Le sommet de Versailles, en juin dernier, passait pour avoir rétabli l’harmonie atlantique. Il a suffi de quelques jours pour que, sous le vernis du trompe-l’œil, reparaissent les vieilles lézardes et, avec elles, des questions vingt fois ressassées : pourquoi ces divisions ? S’agit-il de malentendus ou de désaccords ? D’une simple « querelle de famille », comme veut le croire Ronald Reagan, ou d’un « divorce progressif » comme paraissait le craindre, au mois de juillet, Claude Cheysson ?

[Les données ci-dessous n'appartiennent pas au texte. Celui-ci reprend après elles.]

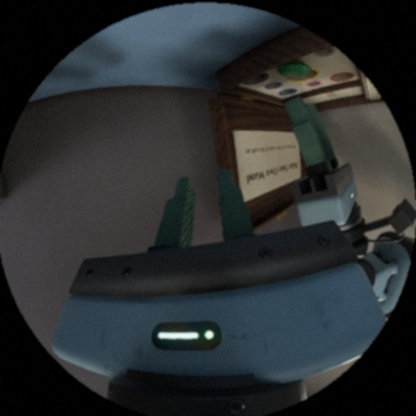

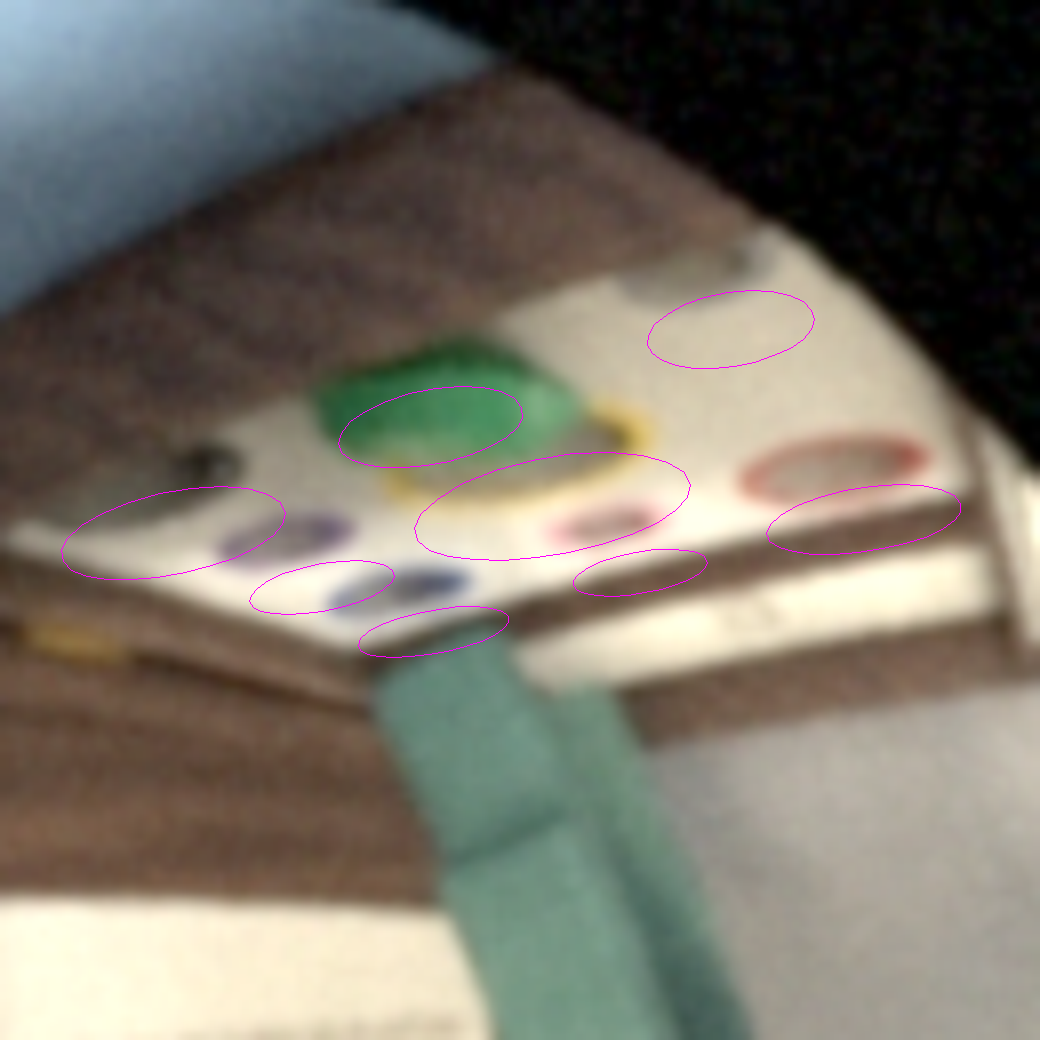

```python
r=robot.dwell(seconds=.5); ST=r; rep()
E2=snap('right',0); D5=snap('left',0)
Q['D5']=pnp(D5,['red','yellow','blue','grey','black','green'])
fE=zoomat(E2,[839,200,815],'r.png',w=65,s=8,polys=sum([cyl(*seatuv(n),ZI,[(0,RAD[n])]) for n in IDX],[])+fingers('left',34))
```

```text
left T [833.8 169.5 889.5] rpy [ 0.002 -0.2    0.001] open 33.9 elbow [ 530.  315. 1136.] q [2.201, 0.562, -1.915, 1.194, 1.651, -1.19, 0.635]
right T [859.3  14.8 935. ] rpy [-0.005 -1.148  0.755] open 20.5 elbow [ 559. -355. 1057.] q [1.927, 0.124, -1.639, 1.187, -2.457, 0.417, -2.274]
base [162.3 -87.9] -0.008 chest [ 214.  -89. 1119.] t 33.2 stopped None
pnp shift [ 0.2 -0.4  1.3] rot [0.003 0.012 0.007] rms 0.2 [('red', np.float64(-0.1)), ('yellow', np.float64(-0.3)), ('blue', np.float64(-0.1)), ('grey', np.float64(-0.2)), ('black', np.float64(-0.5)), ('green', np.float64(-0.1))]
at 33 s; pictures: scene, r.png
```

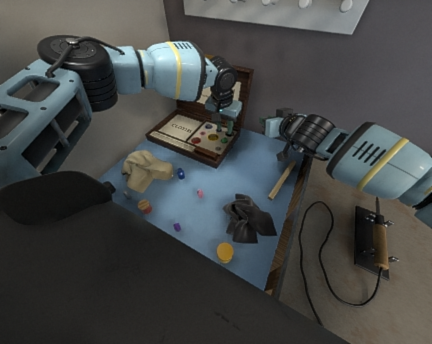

Il est vain de chercher, dans les données immédiates de la crise ou dans les arguments échangés, de quoi départager les deux thèses. La dispute est de celles que l’on minimise ou dramatise à volonté. Selon les besoins de la cause, il est aussi aisé de l’élever à la hauteur d’un débat de principe que de la réduire à une affaire de gros sous ; aussi tentant de mettre l’accent sur la passion des acteurs que de rappeler les limites de l’enjeu ; aussi légitime, enfin, de se laisser impressionner par la vigueur des prises de position que d’observer, des deux côtés, un égal refus des extrémités déchirantes. Les optimistes ont sans doute raison de parier qu’après quelques éclats de voix, les frères ennemis se jureront à nouveau une loyauté éternelle. Les pessimistes n’ont pas tort de prévoir qu’avant longtemps une autre querelle aura mis fin à cette… éternité.